Recently MachineGhost (who joined in 2009 but appears to have come out of hibernation!) pointed out a 2002 article by Wilson & Jones that was published in the Journal of Business that claims there are several flaws in the commonly used "S&P 500" data (as used by Ibbotson, Shiller, Siegel, Damodaran, and others) and provides a fix.
The full paper is here: http://www.jstor.org/stable/10.1086/339903
siamond is inquiring whether it is permissible to include their data in the Bogleheads/simba backtesting spreadsheet. The question remains, does their methodology make sense?
Prior work on bogleheads.
Long time readers may remember that in 2014, nisiprius started a thread where he raised a number of questions about the validity of the returns data before 1939: viewtopic.php?t=144112
More recent threads have also wondered about the validity of data before 1957: viewtopic.php?t=199104
This paper addresses some (but not all) of the concerns raised in those posts.
The differences in practice.
I'll start by illustrating that we're not exactly talking about trivial, small differences.
This shows the year by year difference between the new data (which I'll call W&J after the authors, Wilson & Jones) and Shiller/simba's data. You can see that it can differ by up to 10% in a single year. For instance, in 1928, Shiller says the "S&P 500" gained 46.41% but W&J say it only gained 39%. In 1934, Shiller says it lost -8.03% but W&J say it gained 3.02%.
A tell tale chart, which shows the cumulative returns of the two, expressed as a ratio, makes visible how this difference would show up to an investor starting in 1871.
The differences show up in other measures, such as P/E. The historical mean P/E of S&P 500 is 15.63. But W&J say it should be 14.28. W&J provides a variety of metrics showing how their index differs from others in Table 4. Overall they find their index has lower returns and higher volatility:
Total Percentage Change 1871-1999
S&P Historical: 32,077.47
S&P Historical: 18.5176
Of particular note, they found that the Great Depression was worse than previously reported (with a P/E of 136, due to earnings being destroyed), while the late 1960s/early 1970s was better. (In fact, their data results in a slight increase to the "Safe Withdrawal Rate" of about .1%
What did they do?
They identify a number of claimed flaws in the original work.
Cowles originally his first edition in 1938. Errors were discovered and revised editions were published in 1939 and 1940. W&J claim that other indices only use the uncorrected first edition. They use the last version Cowles published.
Up until 1957, the S&P published a daily index based on the prices of around 90 stocks. This "S&P 90" was expanded in 1957 and became the S&P 500. Thus, from 1919 to 1956 the index only included 90 stocks. However, S&P also published a weekly index of around 400 stocks. (Calculating a daily index of 400 stocks was apparently too challenging before calculators & computers.) This "S&P 400" was discontinued in 1957 and eventually lost to the annals of time. W&J base their index on this weekly data of a broader set of companies, arguing that this is a clearly better data set.

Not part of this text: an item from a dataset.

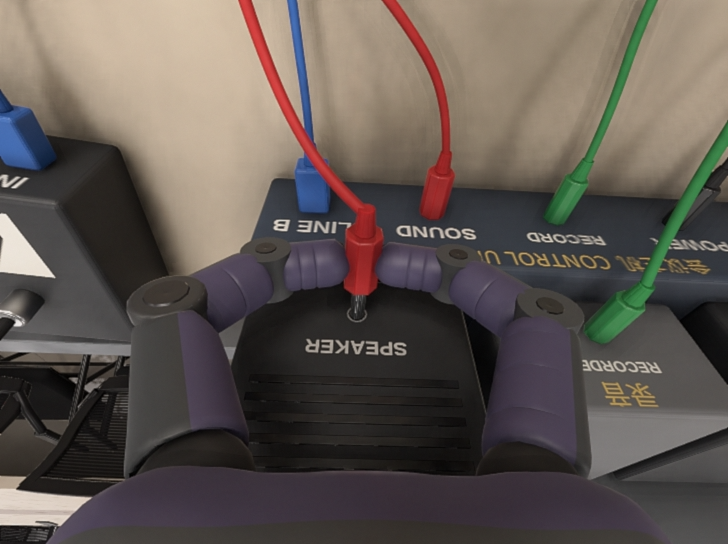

Cowles' data is "averaged". He took the average of prices across a month instead of reporting the price at the start or end of the month. This reduces volatility.
Cowles used monthly arithmetic means of the S&P weekly indexes from 1918 through 1940 and the midpoint of the monthly high and low prices of stocks in constructing monthly indexes back to January 1871.
The authors provide a way to "de-average" Cowles' data by looking at DJIA data to calculate an adjustment. They use Cowles' calculation on the DJIA historical data to see the difference between the average and un-averaged prices. They then assume that is a good enough adjustment to unaverage the Cowles data. This produces a data series with (approximately) the same average but higher volatility.
They estimate monthly dividends (not just annual dividends), which allows dividends to be reinvested throughout the year and not just at year's end.
Why not just use this?
Well, their arguments sound reasonable enough. But of course they would, otherwise they wouldn't have published their paper The bigger question is: why does Googling find virtually no references or follow up to this paper? Why do so many smart, respected authors no follow this paper's suggestions?
Does the paper make sense or it is all a bunch of mumbo jumbo, best ignored?